For individual drivers wishing to lower their risk of trouble, avoiding those three driving shortcomings is a good place to start.  Driving an automobile is probably the most dangerous activity most of us engage in that we have some degree of control over.

Fatalities nationwide are dropping for the first time in decades along with those in Washington.  I think much of that has to do with ever-improving vehicle safety features and proliferation of driver assist features like adaptive cruise control, blind spot warnings, lane departure alerts, etc.

Transportation officials believe that the decline in deaths is a product of public education campaigns (Washington is a leader in seat belt use), highway safety projects and strong enforcement of traffic laws.  But still, most of the remaining fatalities stem from the aforementioned three problems, so there is room for improvement.

Improved driving is definitely a mission worth pursuing, as traffic accidents are still the leading cause of death for individuals under the age of 25.  Vehicle wrecks take out lots of older folks too, but medical maladies such as heart disease and cancer compete with auto accidents for top billing as we age.

For certain, driver error (which includes speeding and driving under influence) counts for nearly 80 percent of all vehicle crashes.  That’s why a recurring theme of this column is that we should strive to drive error-free.  Though we’re all prone to mistakes, error-free driving must be our quest — with a genuine effort, we can all minimize incidence of error and its consequences.

Errors can range from following too closely to succumbing to distraction.  But statistics still reveal speeding as a factor in 40 percent and alcohol impairment as a cause in 35 percent of all traffic deaths.  Many compounding errors (like seatbelt non-use) are induced by alcohol use. 

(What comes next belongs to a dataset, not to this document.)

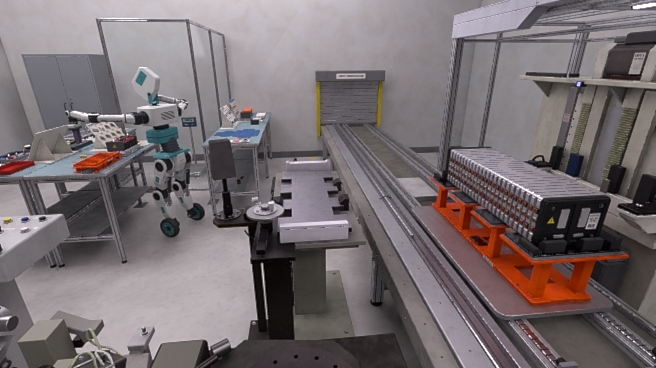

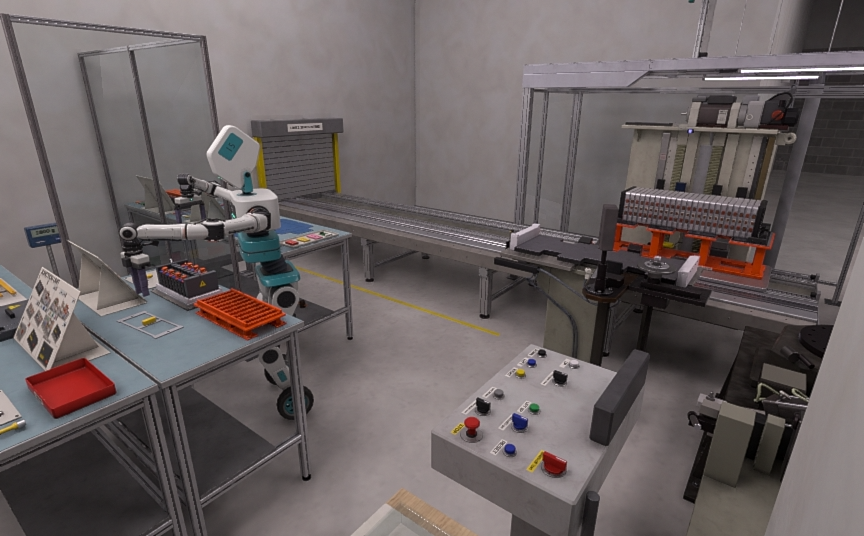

Additionally, most serious accidents occur at night with automobiles having multiple occupants.  The many fatal wrecks occurring at night on rural highways are a reason for WSP emphasis patrols on SR (State Route) highways in our region.

Statistics don’t lie: the majority of fatal vehicle crashes involve speeding, alcohol, seat belt non-use.  Avoiding those errors and the many accompanying driving mistakes like distraction or tailgating will improve your odds of survival.   

When driving, we alone have responsibility for our actions and their results.  When we inevitably do screw up, hopefully it doesn’t result in an accident or death, and serves as a learning experience to help us avoid duplicating the mistake.

So please head the advice of law enforcement by not speeding, driving under influence or leaving your seatbelt unbuckled.  Besides that, work to eliminate errors by concentrating on driving while behind the wheel, knowing your vehicle and mastering the rules of the road. It’s not really too much to ask.